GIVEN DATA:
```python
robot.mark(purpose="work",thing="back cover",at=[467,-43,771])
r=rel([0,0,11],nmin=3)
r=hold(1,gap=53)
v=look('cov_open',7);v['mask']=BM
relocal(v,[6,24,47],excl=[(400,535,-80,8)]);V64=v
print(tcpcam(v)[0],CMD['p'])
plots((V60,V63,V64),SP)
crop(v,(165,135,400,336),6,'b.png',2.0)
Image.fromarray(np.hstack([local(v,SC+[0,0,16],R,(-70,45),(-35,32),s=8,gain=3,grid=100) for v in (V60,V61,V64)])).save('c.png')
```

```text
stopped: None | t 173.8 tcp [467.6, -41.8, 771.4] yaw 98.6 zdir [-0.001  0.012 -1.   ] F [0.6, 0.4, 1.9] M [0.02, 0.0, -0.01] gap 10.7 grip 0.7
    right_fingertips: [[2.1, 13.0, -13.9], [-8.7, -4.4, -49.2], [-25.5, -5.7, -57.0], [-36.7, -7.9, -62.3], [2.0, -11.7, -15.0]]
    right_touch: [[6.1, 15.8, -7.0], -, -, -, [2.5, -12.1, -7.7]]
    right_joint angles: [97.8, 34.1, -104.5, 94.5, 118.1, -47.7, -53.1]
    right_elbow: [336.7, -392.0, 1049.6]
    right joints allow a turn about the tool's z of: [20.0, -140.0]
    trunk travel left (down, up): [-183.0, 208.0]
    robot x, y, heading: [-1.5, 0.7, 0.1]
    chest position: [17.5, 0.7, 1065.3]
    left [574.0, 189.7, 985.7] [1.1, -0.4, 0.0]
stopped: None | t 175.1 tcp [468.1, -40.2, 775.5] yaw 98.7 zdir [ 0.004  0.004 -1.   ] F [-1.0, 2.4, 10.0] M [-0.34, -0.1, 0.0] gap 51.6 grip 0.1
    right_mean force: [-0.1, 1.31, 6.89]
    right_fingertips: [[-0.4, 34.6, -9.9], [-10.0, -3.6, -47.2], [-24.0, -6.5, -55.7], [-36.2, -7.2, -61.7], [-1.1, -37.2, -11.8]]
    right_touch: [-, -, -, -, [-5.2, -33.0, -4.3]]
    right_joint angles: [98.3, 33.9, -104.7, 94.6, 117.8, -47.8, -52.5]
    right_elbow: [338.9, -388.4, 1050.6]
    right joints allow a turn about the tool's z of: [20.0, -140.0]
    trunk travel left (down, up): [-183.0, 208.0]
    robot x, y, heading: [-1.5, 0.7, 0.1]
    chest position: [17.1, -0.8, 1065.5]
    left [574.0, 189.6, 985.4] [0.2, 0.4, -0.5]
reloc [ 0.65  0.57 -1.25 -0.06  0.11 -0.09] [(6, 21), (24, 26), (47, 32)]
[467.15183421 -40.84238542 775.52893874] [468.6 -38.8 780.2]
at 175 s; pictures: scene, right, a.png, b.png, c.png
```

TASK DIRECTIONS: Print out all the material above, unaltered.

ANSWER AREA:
```python
robot.mark(purpose="work",thing="back cover",at=[467,-43,771])
r=rel([0,0,11],nmin=3)
r=hold(1,gap=53)
v=look('cov_open',7);v['mask']=BM
relocal(v,[6,24,47],excl=[(400,535,-80,8)]);V64=v
print(tcpcam(v)[0],CMD['p'])
plots((V60,V63,V64),SP)
crop(v,(165,135,400,336),6,'b.png',2.0)
Image.fromarray(np.hstack([local(v,SC+[0,0,16],R,(-70,45),(-35,32),s=8,gain=3,grid=100) for v in (V60,V61,V64)])).save('c.png')
```

```text
stopped: None | t 173.8 tcp [467.6, -41.8, 771.4] yaw 98.6 zdir [-0.001  0.012 -1.   ] F [0.6, 0.4, 1.9] M [0.02, 0.0, -0.01] gap 10.7 grip 0.7
    right_fingertips: [[2.1, 13.0, -13.9], [-8.7, -4.4, -49.2], [-25.5, -5.7, -57.0], [-36.7, -7.9, -62.3], [2.0, -11.7, -15.0]]
    right_touch: [[6.1, 15.8, -7.0], -, -, -, [2.5, -12.1, -7.7]]
    right_joint angles: [97.8, 34.1, -104.5, 94.5, 118.1, -47.7, -53.1]
    right_elbow: [336.7, -392.0, 1049.6]
    right joints allow a turn about the tool's z of: [20.0, -140.0]
    trunk travel left (down, up): [-183.0, 208.0]
    robot x, y, heading: [-1.5, 0.7, 0.1]
    chest position: [17.5, 0.7, 1065.3]
    left [574.0, 189.7, 985.7] [1.1, -0.4, 0.0]
stopped: None | t 175.1 tcp [468.1, -40.2, 775.5] yaw 98.7 zdir [ 0.004  0.004 -1.   ] F [-1.0, 2.4, 10.0] M [-0.34, -0.1, 0.0] gap 51.6 grip 0.1
    right_mean force: [-0.1, 1.31, 6.89]
    right_fingertips: [[-0.4, 34.6, -9.9], [-10.0, -3.6, -47.2], [-24.0, -6.5, -55.7], [-36.2, -7.2, -61.7], [-1.1, -37.2, -11.8]]
    right_touch: [-, -, -, -, [-5.2, -33.0, -4.3]]
    right_joint angles: [98.3, 33.9, -104.7, 94.6, 117.8, -47.8, -52.5]
    right_elbow: [338.9, -388.4, 1050.6]
    right joints allow a turn about the tool's z of: [20.0, -140.0]
    trunk travel left (down, up): [-183.0, 208.0]
    robot x, y, heading: [-1.5, 0.7, 0.1]
    chest position: [17.1, -0.8, 1065.5]
    left [574.0, 189.6, 985.4] [0.2, 0.4, -0.5]
reloc [ 0.65  0.57 -1.25 -0.06  0.11 -0.09] [(6, 21), (24, 26), (47, 32)]
[467.15183421 -40.84238542 775.52893874] [468.6 -38.8 780.2]
at 175 s; pictures: scene, right, a.png, b.png, c.png
```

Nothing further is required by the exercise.